To properly enforce node allocatable constraints on the node, you must enable the new cgroup hierarchy via the cgroupsPerQOS setting. This setting is enabled by default. When enabled, the kubelet will parent all end-user pods under a cgroup hierarchy managed by the kubelet.

Configuring a cgroup driver

The kubelet supports manipulation of the cgroup hierarchy on the host using a cgroup driver. The driver is configured via the cgroupDriver setting.

The supported values are the following:

  • cgroupfs is the default driver that performs direct manipulation of the cgroup filesystem on the host in order to manage cgroup sandboxes.
  • systemd is an alternative driver that manages cgroup sandboxes using transient slices for resources that are supported by that init system.

Depending on the configuration of the associated container runtime, operators may have to choose a particular cgroup driver to ensure proper system behavior. For example, if operators use the systemd cgroup driver provided by the containerd runtime, the kubelet must be configured to use the systemd cgroup driver.

Kube Reserved

  • KubeletConfiguration Setting: kubeReserved: {}. Example value {cpu: 100m, memory: 100Mi, ephemeral-storage: 1Gi, pid=1000}
  • KubeletConfiguration Setting: kubeReservedCgroup: ""

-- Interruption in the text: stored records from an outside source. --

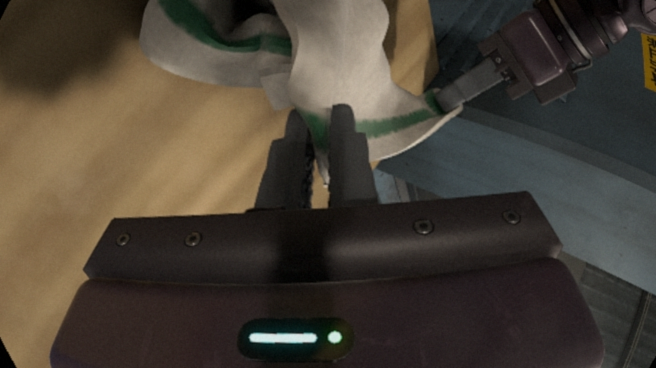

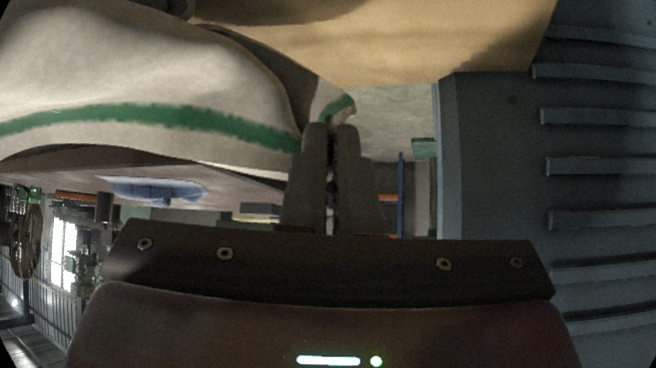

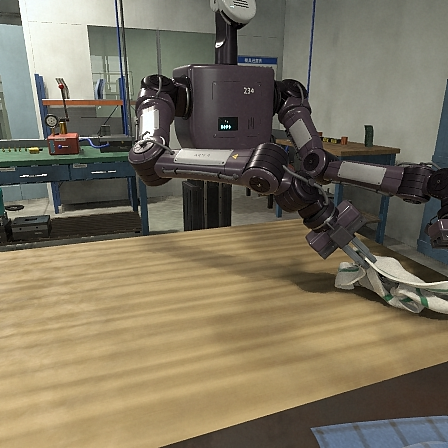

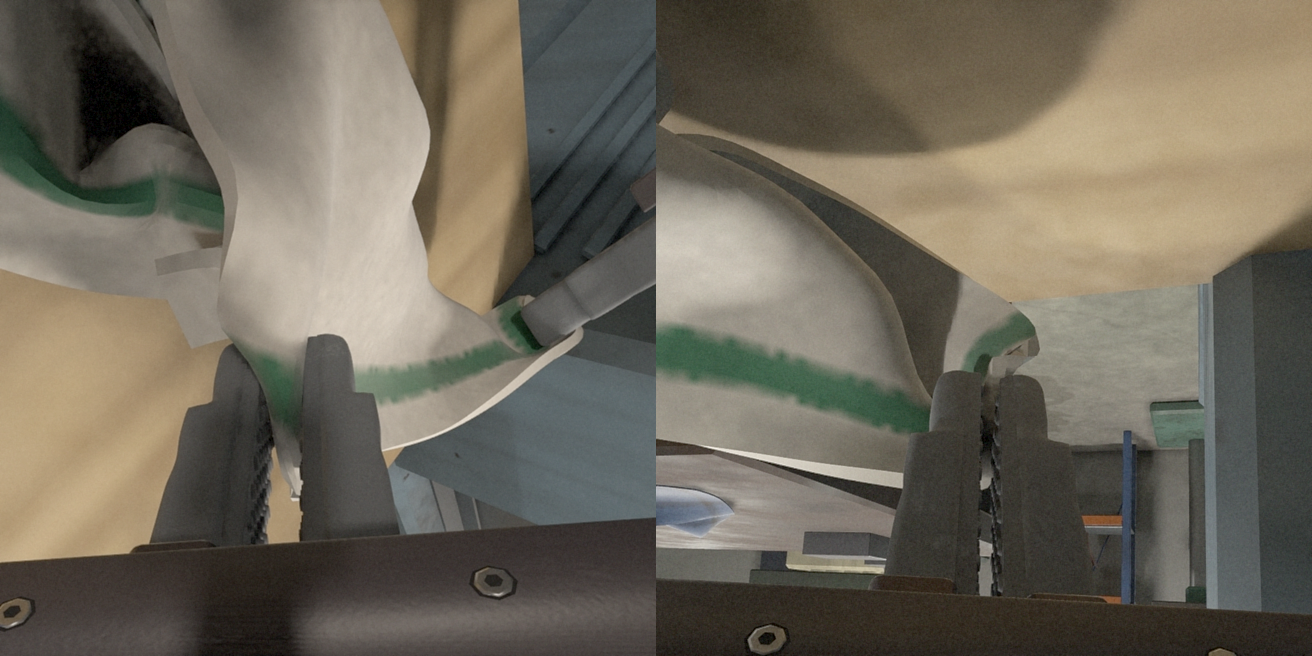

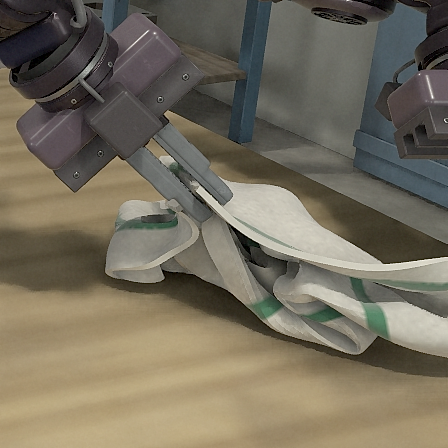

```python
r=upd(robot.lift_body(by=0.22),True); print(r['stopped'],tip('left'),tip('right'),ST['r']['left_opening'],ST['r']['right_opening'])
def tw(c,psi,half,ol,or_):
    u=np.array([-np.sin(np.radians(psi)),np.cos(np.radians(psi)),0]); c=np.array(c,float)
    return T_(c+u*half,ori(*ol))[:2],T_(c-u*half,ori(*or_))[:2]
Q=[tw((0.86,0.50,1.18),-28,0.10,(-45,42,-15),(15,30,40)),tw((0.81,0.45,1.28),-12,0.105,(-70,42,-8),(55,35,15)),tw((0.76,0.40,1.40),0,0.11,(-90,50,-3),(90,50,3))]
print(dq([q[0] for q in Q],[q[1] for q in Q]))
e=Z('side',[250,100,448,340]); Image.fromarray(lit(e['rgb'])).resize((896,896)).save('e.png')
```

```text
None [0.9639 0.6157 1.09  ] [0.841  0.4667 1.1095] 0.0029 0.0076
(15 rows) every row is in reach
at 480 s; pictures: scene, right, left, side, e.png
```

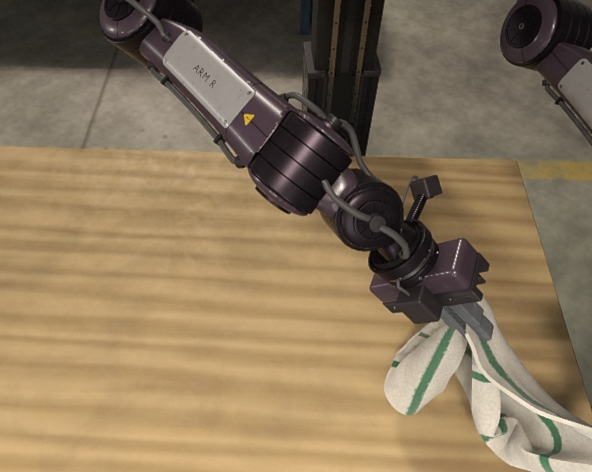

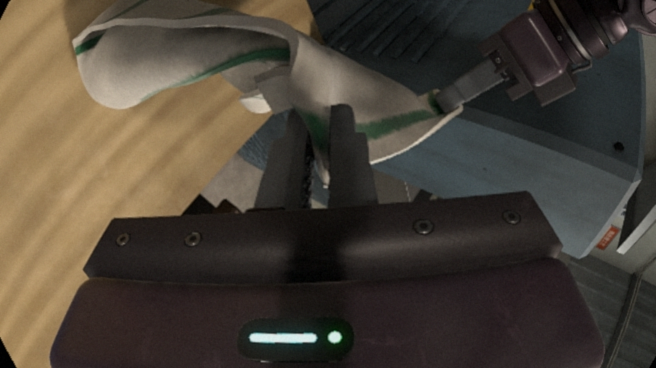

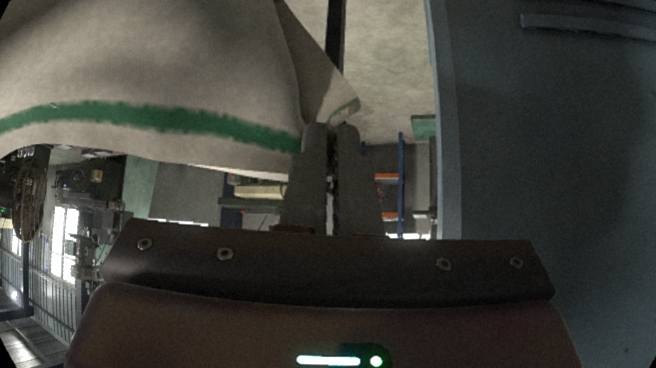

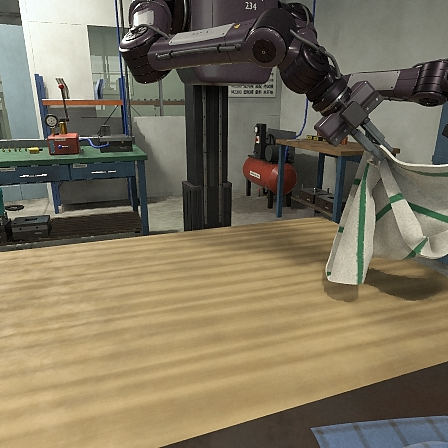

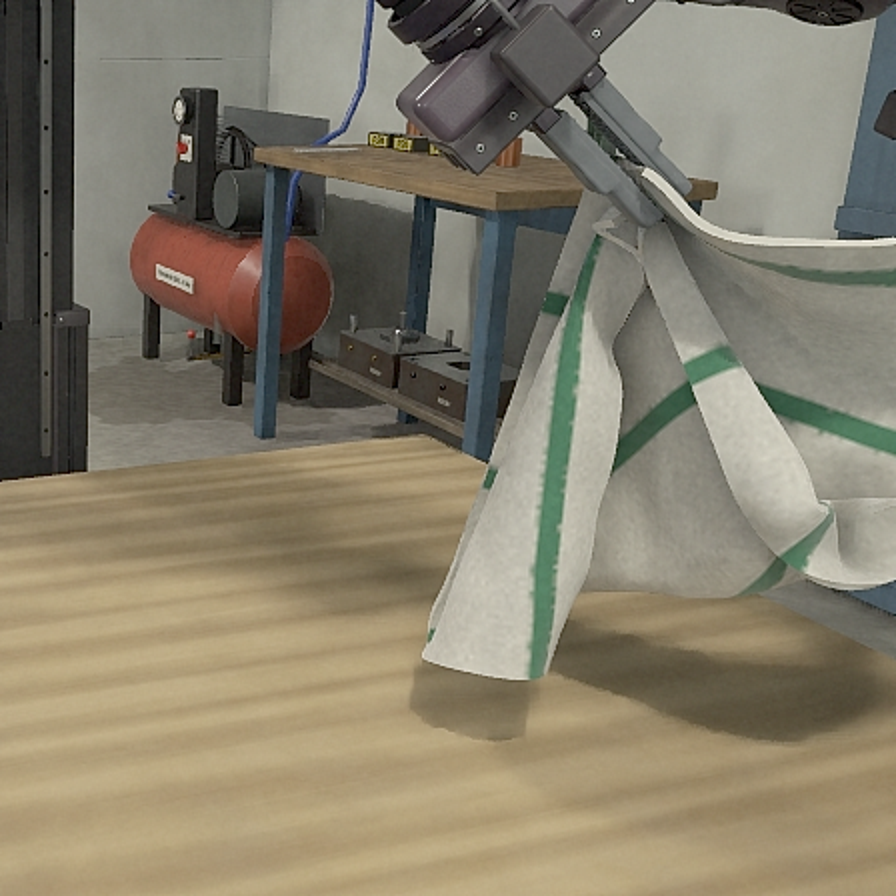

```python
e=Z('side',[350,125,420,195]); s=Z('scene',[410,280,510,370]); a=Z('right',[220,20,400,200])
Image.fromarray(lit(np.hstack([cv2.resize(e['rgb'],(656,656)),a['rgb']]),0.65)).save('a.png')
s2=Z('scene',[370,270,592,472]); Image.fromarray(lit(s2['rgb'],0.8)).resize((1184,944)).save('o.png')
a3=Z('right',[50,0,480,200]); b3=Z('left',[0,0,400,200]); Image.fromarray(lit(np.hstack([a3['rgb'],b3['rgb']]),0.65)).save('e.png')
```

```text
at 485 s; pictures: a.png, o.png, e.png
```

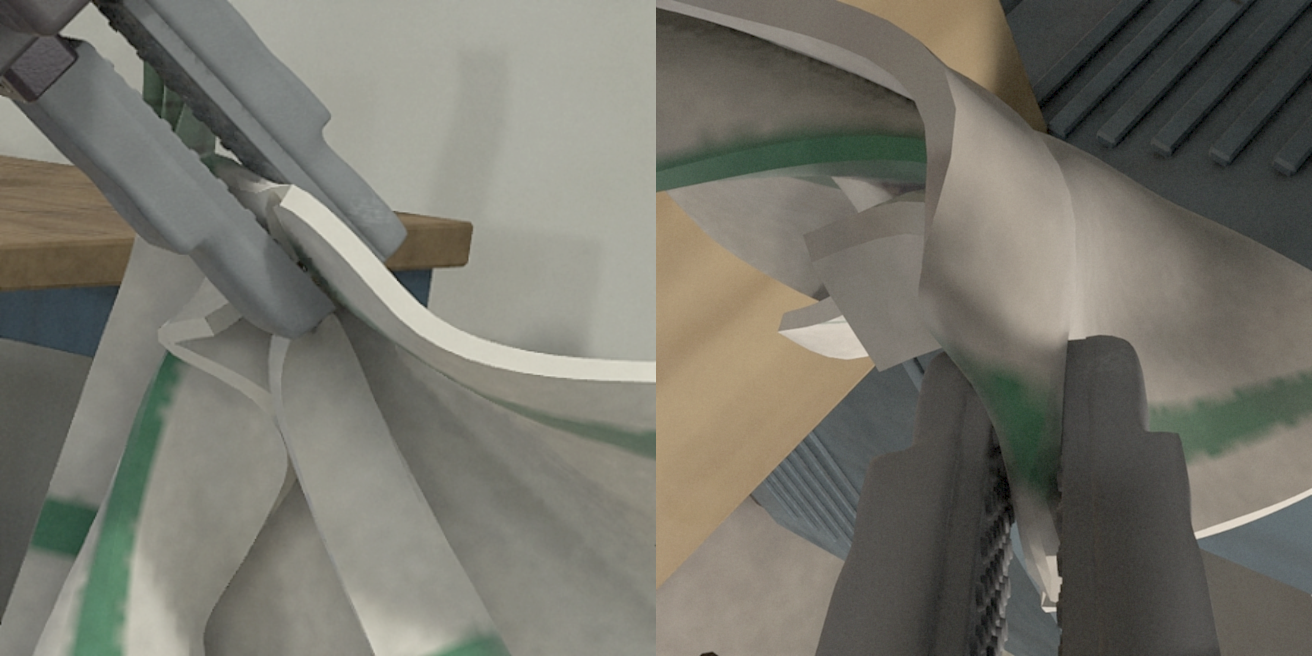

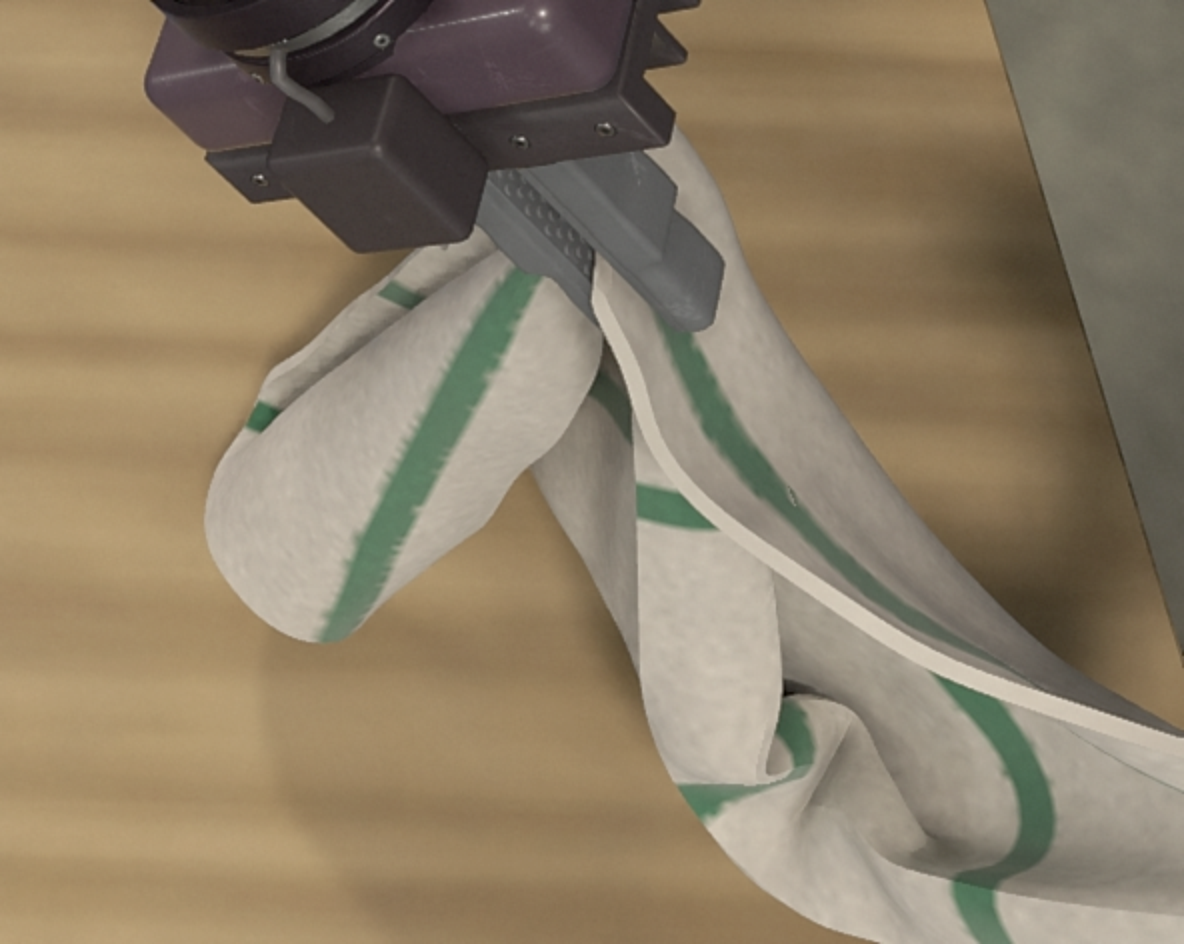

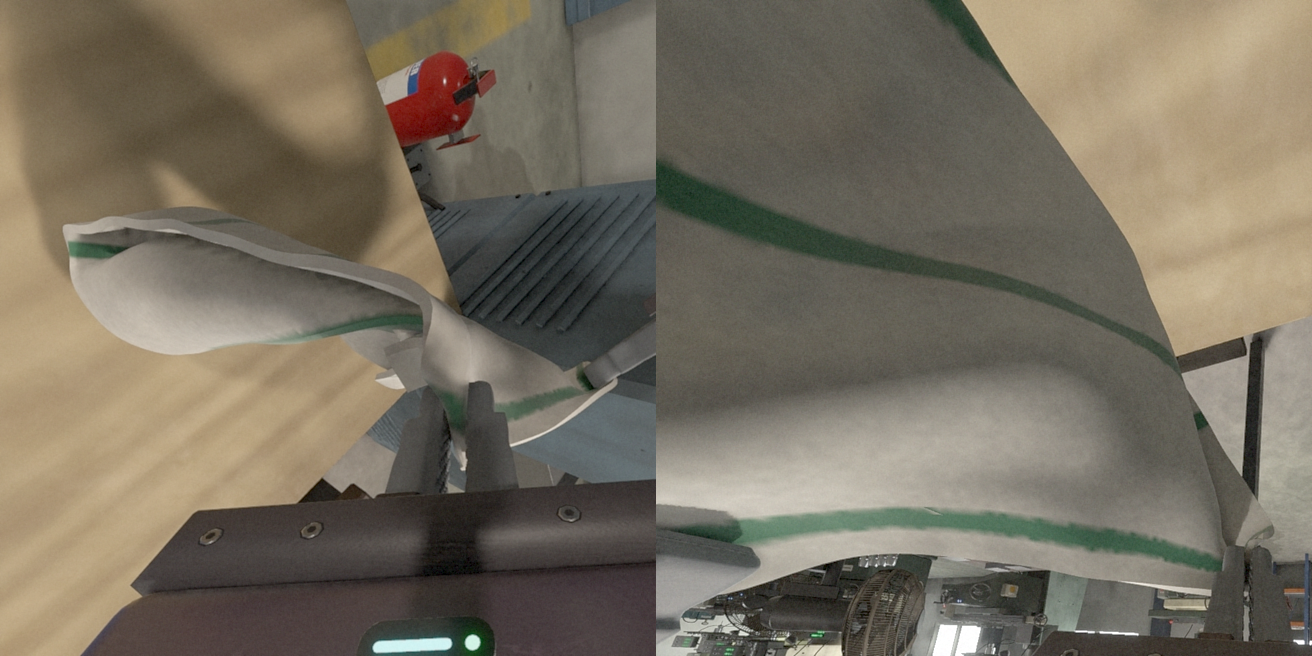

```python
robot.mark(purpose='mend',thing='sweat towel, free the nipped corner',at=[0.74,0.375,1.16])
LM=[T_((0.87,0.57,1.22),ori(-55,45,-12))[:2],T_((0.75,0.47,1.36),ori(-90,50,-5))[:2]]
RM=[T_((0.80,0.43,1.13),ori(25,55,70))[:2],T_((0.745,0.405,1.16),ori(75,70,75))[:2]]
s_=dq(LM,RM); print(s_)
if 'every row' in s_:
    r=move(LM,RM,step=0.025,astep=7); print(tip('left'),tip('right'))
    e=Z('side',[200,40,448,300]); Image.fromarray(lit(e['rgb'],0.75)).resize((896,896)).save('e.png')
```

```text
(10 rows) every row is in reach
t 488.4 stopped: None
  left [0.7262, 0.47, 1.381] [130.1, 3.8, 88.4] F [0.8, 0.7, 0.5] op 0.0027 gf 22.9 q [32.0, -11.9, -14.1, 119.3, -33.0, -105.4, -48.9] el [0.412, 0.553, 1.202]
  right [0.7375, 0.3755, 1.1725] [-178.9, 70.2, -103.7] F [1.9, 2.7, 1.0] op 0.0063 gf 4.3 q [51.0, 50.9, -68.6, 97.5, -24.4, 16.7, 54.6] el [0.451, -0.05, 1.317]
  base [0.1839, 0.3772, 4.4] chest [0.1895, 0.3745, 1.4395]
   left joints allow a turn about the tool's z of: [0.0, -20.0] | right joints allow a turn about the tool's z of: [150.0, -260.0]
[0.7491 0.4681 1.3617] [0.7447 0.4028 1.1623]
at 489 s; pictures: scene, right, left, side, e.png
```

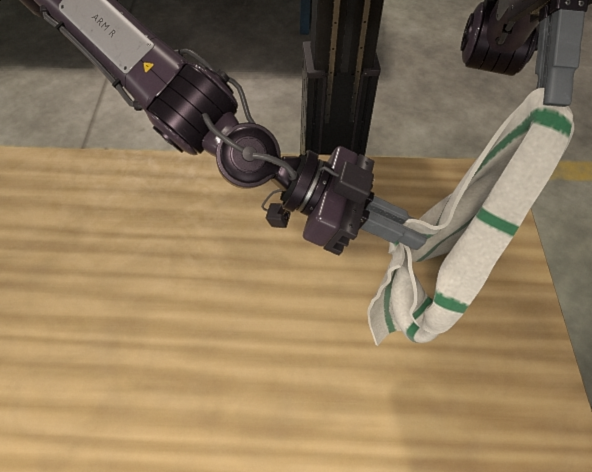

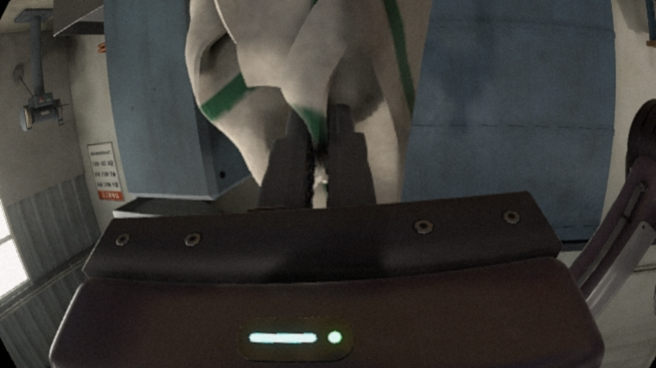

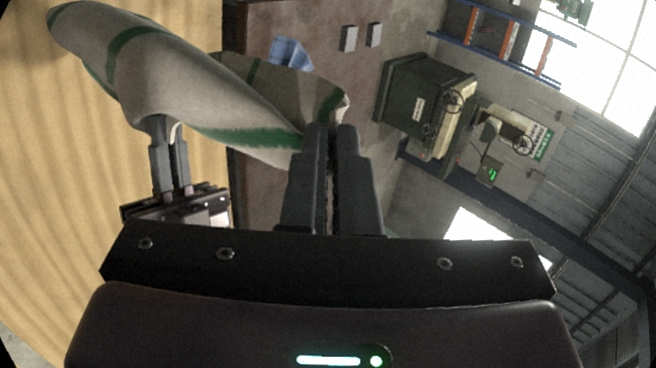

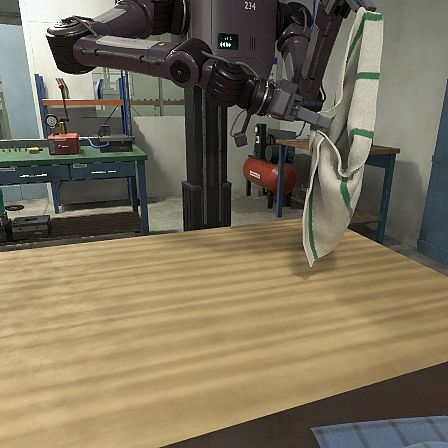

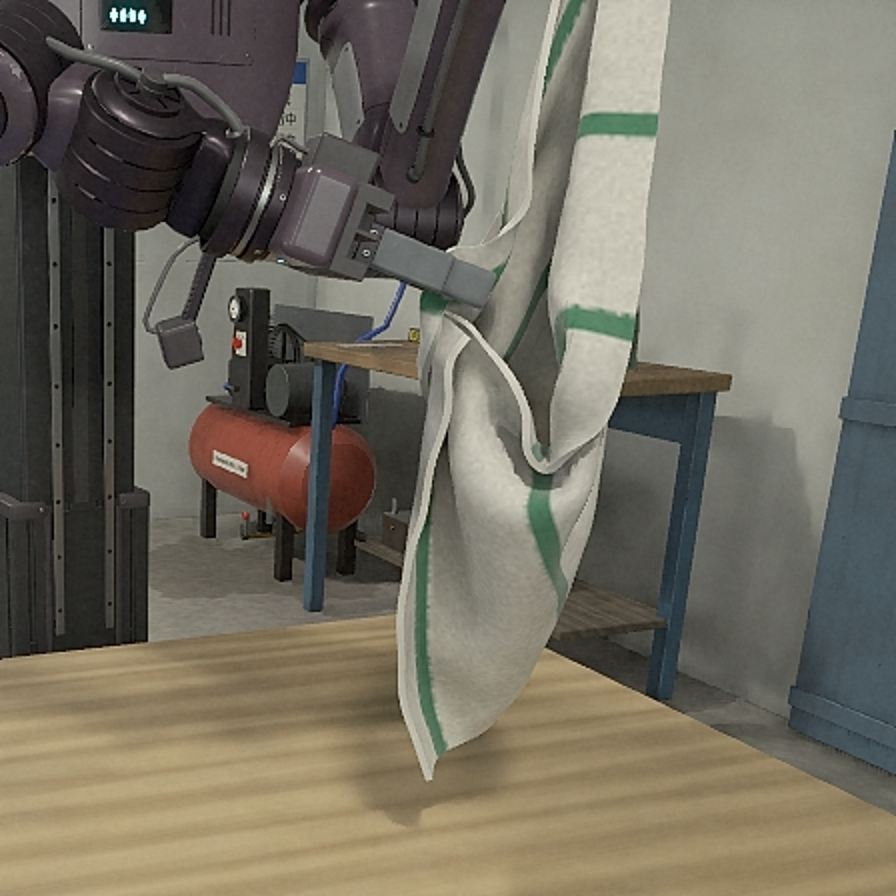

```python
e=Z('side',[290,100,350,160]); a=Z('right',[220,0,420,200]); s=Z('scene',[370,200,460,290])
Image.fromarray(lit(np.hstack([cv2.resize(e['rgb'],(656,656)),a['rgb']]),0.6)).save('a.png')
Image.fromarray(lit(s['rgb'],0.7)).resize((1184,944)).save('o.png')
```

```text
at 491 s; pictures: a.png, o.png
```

kubeReserved is meant to capture resource reservation for kubernetes system daemons like the kubelet, container runtime, etc. It is not meant to reserve resources for system daemons that are run as pods. kubeReserved is typically a function of pod density on the nodes.

In addition to cpu, memory, and ephemeral-storage, pid may be specified to reserve the specified number of process IDs for kubernetes system daemons.

To optionally enforce kubeReserved on kubernetes system daemons, specify the parent control group for kube daemons as the value for kubeReservedCgroup setting, and add kube-reserved to enforceNodeAllocatable.

It is recommended that the kubernetes system daemons are placed under a top level control group (runtime.slice on systemd machines for example). Each system daemon should ideally run within its own child control group. Refer to the design proposal for more details on recommended control group hierarchy.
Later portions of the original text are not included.